Scrive Girolamo Baratto, allora segretario comunale di Montebelluna e del Consorzio: “Ragioni di risanamento fisico degli abitanti, condizione prima di ogni progresso, di pratica abitabilitàdi zone riservate all’agricoltura e richiedenti più intensa e migliore lavorazione, e necessità di evitare che in periodi di prolungata siccità abbia a mancare completamente l’acqua per l’uso potabile, per i bisogni domestici e per l’abbeveraggio, hanno spinto questi comuni ad associarsi, affine di provvedere ai bisogni dell’alimentazione idrica delle rispettive popolazioni. A soddisfare tali bisogni mira il nuovo acquedotto. La sorgente delTegorzodà un’acquapotabilmenteottima…”.

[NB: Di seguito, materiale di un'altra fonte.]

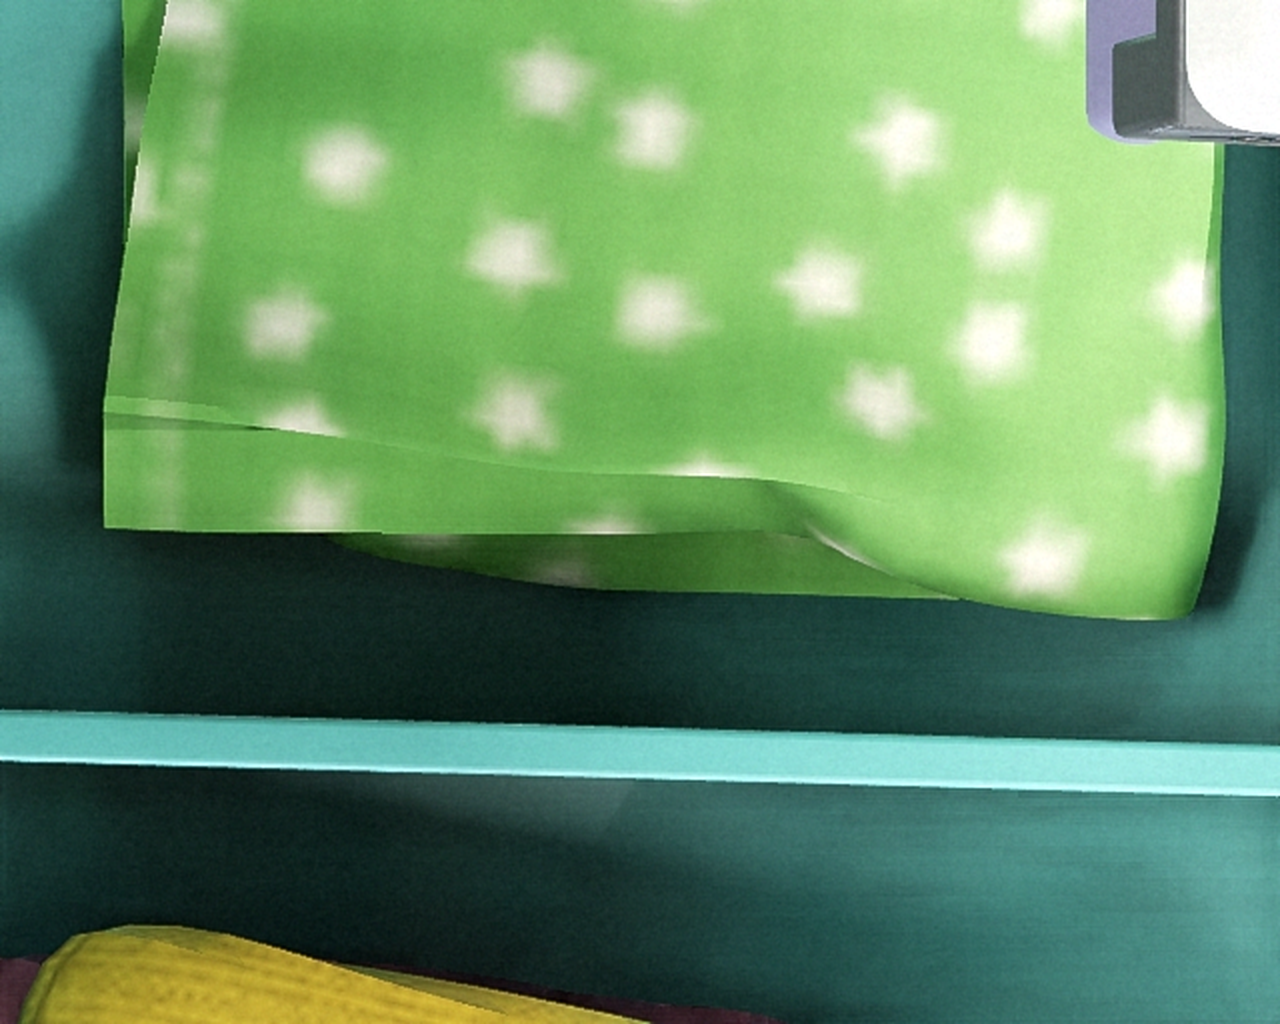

E conclude: “Con la costruzione dell’acquedotto diviene veramente integrale la bonifica idraulica di questi paesi; ed in essi i giorni tristi, in cui per provvedersi d’acqua era necessario fare lunghi e malagevoli percorsi, e per dissetarsi bisognava attingere acqua limacciosa di canali e torrenti o del fiume, non dovranno più ritornare”.
La portata media prelevata oggi dalla sorgente è pari a 250 litri al secondo: l’acqua che sgorga dalla roccia viene immessa nelle vasche interne al manufatto e da qui in parte viene convogliata nelle opere di acquedotto e in parte viene scaricata nel Torrente Tegorzo per garantire il Deflusso Minimo Vitale ovvero il deflusso minimo d’acqua che garantisce la sopravvivenza delle varie specie biologiche presenti.
L’area in cui è collocata la Sorgente Tegorzo è un’area ad alta valenza ambientale, censita tra l’altro all’interno della Rete Natura 2000, tra i Siti di Importanza Comunitaria (SIC) e Zone di Protezione Speciale (ZPS).
Le montagne sono ricche di possibilità di svago come i sentieri per turisti che intendono vistare l’area e scoprire un suggestivo angolo delle Prealpi bellunesi al confine con la provincia di Treviso.
Risalendo queste valli segrete, tra ruscelli e scorci incontaminati, è più facile comprendere quanto l’acqua sia il nettare prezioso della montagna e quanto sia importante non sprecarne mai.